许衿严的瞳孔骤然一缩,耳边轰隆一声,紧接着什么也听不清了。
“你说这人怎么能这么恶心?简直是禽兽不如,死不足惜。”王艳还拉着二人滔滔不绝地骂个没完。
周医生注意到眼前人的面色苍白,赶紧出声叫他:“小许?你怎么了,不舒服吗?”
许衿严猛地回过神来,“没事,应该昨晚没睡好。”
心中隐约有了一个猜想。
午休时间,许衿严把汪铎约到了医院楼下的咖啡馆。
“许医生怎么今天突然想到找我出来?”汪铎进门叫来服务生点了杯拿铁,坐在椅子上就开始回头张望,有些怀疑地问:“就咱俩?”

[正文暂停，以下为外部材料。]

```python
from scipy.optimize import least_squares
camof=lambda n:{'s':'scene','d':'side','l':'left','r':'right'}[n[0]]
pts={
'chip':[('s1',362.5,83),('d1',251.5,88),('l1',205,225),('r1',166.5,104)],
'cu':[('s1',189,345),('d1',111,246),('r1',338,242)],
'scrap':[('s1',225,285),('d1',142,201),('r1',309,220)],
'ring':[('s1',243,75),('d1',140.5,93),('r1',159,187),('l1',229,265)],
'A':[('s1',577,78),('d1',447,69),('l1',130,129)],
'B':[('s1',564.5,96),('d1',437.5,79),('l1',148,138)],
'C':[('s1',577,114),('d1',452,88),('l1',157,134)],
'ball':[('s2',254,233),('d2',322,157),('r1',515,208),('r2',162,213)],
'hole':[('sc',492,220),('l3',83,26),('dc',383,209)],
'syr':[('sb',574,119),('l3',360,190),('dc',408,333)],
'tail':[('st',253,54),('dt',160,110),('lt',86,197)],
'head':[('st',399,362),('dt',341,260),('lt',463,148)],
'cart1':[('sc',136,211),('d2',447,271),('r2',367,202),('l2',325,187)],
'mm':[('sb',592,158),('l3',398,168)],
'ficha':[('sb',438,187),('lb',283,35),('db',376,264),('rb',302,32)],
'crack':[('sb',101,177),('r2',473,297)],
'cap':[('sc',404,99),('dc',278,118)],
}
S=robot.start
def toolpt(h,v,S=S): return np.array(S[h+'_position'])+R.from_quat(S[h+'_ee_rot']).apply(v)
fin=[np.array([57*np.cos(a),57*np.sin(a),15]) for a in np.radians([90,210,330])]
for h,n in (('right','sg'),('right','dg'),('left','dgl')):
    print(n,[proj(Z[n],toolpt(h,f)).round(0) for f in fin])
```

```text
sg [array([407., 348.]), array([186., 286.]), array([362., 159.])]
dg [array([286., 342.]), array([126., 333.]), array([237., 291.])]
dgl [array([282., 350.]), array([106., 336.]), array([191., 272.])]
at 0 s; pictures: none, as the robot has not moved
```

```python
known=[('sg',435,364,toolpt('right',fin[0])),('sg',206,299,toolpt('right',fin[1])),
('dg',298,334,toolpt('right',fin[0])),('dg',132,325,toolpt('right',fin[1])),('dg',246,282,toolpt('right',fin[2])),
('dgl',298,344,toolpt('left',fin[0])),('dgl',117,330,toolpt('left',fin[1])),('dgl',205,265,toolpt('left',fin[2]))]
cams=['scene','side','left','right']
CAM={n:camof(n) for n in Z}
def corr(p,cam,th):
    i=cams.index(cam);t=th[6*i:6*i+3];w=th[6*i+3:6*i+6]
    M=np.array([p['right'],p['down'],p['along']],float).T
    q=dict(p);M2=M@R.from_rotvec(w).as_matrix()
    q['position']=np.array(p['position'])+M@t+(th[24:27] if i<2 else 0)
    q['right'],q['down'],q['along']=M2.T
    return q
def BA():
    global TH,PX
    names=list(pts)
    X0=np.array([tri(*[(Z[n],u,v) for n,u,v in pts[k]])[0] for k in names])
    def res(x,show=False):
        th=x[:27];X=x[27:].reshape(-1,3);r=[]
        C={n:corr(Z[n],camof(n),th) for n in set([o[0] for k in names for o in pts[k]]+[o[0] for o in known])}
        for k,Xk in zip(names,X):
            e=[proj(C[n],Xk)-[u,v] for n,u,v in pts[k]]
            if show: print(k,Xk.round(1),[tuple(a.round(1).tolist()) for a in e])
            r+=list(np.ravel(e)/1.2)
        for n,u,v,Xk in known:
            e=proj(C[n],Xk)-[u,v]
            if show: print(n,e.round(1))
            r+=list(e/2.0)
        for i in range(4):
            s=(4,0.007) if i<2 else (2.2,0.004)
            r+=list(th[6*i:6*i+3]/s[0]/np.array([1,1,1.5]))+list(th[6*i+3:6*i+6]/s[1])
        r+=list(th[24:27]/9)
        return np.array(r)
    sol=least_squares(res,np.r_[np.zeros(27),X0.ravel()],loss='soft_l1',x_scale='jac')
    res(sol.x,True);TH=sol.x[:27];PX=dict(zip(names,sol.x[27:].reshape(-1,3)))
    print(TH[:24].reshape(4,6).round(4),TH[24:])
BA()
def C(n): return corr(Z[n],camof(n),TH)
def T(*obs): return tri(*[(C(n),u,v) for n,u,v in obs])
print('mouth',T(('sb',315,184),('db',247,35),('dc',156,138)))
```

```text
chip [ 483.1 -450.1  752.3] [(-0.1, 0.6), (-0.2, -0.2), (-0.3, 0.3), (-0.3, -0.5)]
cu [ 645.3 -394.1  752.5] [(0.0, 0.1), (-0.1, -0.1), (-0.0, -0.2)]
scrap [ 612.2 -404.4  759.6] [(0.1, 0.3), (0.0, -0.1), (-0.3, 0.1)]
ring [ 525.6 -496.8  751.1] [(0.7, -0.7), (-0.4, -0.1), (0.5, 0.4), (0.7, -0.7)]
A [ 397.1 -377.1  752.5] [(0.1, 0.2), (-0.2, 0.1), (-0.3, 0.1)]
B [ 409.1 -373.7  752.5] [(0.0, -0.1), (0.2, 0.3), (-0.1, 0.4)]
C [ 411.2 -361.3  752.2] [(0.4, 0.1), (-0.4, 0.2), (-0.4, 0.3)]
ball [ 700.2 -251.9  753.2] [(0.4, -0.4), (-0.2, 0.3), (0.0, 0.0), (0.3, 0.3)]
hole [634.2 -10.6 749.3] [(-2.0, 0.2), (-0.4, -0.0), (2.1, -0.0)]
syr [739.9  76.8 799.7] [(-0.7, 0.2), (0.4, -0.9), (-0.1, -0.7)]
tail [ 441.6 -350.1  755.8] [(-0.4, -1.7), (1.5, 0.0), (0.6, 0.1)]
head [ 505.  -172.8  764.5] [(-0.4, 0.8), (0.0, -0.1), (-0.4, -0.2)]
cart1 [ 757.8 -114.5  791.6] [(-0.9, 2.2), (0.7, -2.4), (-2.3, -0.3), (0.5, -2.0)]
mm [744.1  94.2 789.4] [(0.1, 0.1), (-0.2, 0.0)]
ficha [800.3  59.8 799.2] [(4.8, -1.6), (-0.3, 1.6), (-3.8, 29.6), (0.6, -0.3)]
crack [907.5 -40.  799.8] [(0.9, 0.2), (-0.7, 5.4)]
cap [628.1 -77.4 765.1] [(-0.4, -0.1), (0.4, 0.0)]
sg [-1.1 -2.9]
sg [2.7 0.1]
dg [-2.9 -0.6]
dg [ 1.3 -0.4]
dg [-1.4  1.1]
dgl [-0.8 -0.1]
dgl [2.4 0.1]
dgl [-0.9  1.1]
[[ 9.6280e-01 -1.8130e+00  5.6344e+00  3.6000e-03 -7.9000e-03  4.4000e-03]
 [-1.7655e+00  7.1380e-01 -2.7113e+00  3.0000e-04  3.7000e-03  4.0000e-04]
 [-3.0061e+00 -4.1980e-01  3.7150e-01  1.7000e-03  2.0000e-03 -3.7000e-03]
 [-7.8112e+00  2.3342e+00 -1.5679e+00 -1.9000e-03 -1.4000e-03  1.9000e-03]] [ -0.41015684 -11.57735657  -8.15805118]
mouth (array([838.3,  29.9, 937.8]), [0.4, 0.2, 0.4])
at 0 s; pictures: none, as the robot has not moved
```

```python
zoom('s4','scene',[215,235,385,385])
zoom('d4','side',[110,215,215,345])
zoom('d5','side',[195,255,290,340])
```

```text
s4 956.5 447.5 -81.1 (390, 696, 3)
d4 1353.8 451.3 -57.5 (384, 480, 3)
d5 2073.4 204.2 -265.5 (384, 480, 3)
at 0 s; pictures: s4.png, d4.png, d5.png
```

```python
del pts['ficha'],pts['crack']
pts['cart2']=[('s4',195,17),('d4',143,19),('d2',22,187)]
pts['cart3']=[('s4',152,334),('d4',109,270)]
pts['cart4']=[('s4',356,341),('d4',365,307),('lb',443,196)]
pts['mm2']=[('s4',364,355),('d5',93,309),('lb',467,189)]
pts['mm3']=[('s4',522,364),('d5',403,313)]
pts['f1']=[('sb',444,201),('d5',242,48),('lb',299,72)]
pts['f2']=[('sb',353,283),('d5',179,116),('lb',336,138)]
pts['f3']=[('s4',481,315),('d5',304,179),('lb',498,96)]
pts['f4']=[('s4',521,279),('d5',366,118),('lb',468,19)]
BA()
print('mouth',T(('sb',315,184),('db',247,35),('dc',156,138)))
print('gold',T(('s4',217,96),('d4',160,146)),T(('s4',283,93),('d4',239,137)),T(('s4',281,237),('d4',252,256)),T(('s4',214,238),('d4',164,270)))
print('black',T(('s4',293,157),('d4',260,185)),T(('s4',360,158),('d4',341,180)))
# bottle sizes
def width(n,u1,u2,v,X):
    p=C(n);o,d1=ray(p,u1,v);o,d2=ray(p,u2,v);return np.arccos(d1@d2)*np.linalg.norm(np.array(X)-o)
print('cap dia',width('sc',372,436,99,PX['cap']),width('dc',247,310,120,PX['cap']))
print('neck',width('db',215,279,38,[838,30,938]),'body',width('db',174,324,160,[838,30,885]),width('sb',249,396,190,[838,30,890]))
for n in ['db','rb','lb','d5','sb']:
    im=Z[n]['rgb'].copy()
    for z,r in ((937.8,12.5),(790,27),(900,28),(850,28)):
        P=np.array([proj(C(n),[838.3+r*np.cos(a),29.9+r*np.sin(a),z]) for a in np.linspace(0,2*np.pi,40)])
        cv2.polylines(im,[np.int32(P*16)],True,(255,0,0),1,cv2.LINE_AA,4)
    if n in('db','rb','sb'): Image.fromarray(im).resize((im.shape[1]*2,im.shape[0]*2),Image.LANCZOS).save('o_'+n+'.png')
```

许衿严点了点头,直奔主题,“赵泰那事儿……是他做的吗?”
汪铎抿了口面前的咖啡,反问他:“许医生难道不是心里已经有答案了?”
“他为什么要……”许衿严欲言又止。
“关于这个……”汪铎苦笑一下,摊了摊手,“我也觉得很奇怪啊,明明对于他来说,直接杀了那孙子是最省事儿的。可他为什么还要花这么长时间费尽心思找证据、请律师,一步一步通过法律程序把赵泰送上审判庭呢?”
“……”许衿严沉默了。
“许医生觉得是为什么?”汪铎顿了顿,突然抬眸看向许衿严,挑了下眉,“总不可能是我兄弟这人单纯对公平正义抱有朴素的向往和追求吧?”
许衿严短暂一怔,很快就知晓了这话里的含义。
“这年头,法盲都能对刑法法条倒背如流了,可见爱情的力量有多伟大。”汪铎打扫干净杯子里的最后一口拿铁,起身道别:“先走了,许医生,谢谢你的咖啡。”
“好……”许衿严机械般点了点头。
他吸了下鼻子,莫名走了神。
记忆在一瞬间被拉扯出来,回到了十五年前那个夏天。
“你父亲这件事儿很难办。”赵泰故作为难地摇摇头,轻轻锁上办公室的门。
他转身捏了捏许衿严的肩膀,露出一脸淫笑:“小许,如果你同意跟赵叔睡一晚上,赵叔帮你想办法,该给的赔偿我都愿意出。”
“不可能。”许衿严下意识地推开他的手,后退了两步。
赵泰步步紧逼,向前将许衿严抵在了大办公桌前,死死摁住他的双手,恶意地顶了一下他的后臀,威胁道:“你不要不知好歹,否则无论是丧葬费还是抚恤金,我都能让你们家一分钱都拿不到。”
说罢,赵泰将手伸进了许衿严的衣服里,狠狠摸了一把,又要去摸他的脸。
彼时男孩的个头只堪堪够到赵泰的肩膀,被男人几乎是以绝对的力量压制着。
眼看就要被那人扒掉裤子,许衿严回过头,用尽所有力气咬住了赵泰的胳膊。
“我操!!!”赵泰痛得放声大叫:“快松开!”
任由身后的人如何打骂,许衿严死死地咬着那人的肉不松口。